Coding Standards

This document is the canonical source for repository-wide coding standards.

Core Rules

  • Keep code clean, correct, and current.

  • When code changes, update the relevant documentation and meaningful tests in the same change.

  • Prefer direct imports from the canonical module that owns a behavior or type.

  • Do not add compatibility layers, shim layers, or re-export wrappers just to preserve an older local import path.

  • Do not create duplicate source modules with the same filename in different directories. If two modules do different jobs, they need different names.

Package Boundaries

  • Shared code belongs in src/common/.

  • Robot-only code belongs in src/robot_app/.

  • Web-only code belongs in src/web_app/.

  • Code that needs shared schemas should import common.schema directly. Do not create robot_app.schema, web_app.schema, or similar alias modules.

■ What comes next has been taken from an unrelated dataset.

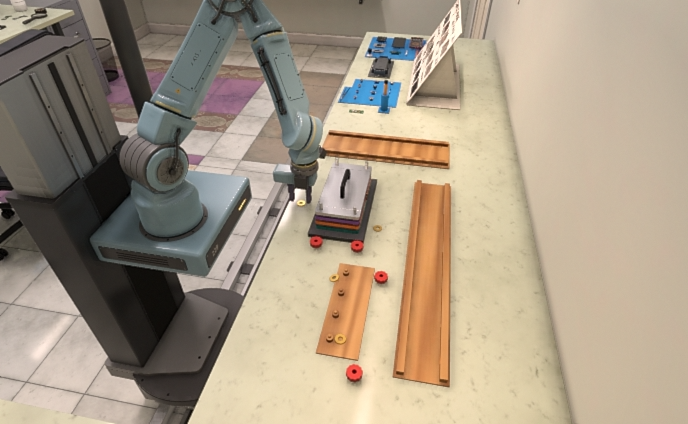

  • Do not add dependencies from robot_app to web_app, or from web_app to robot_app.

Testing

  • Tests must check real logic or behavior. Do not add pro-forma tests that only inflate coverage.

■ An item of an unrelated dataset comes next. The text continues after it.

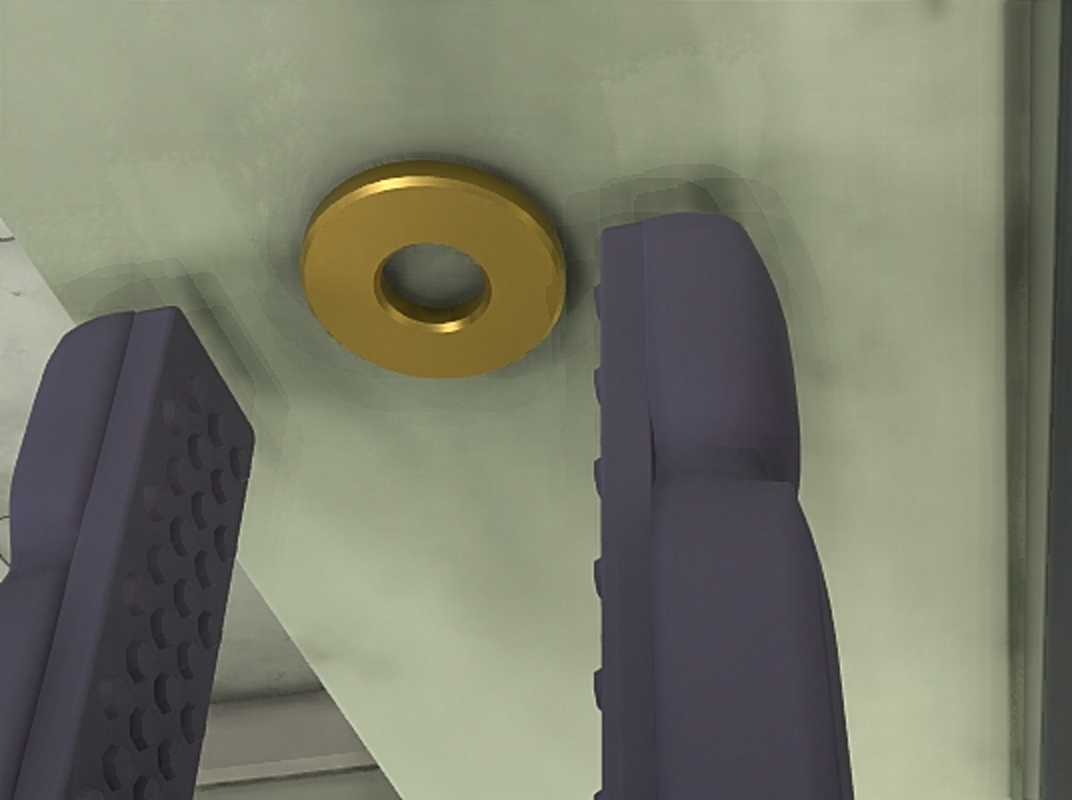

  • If a behavior cannot yet be tested meaningfully, it is better to leave it untested than to add a bogus test.

  • Avoid mocking unless it is genuinely necessary and there is no practical real-test alternative.

  • Prefer local real-service tests over mocks:

    • DynamoDB tests use DynamoDB Local.

    • S3 tests use local MinIO.

  • Keep tests up to date with the code they cover. Out-of-date tests are a defect, not an asset.

Commands And Workflows

  • Use the Makefile as the contract for build, test, validation, and deployment workflows.

  • Do not introduce parallel one-off command paths in the documentation when a make target is the supported workflow.

  • For Lambda/runtime-sensitive Python code, keep the AWS-like validation path in make pytest-lambda.

Documentation

  • Keep documentation aligned with the code that actually runs.

  • Remove stale migration notes once the migration is complete.

  • Do not document temporary compatibility behavior as if it were part of the intended architecture.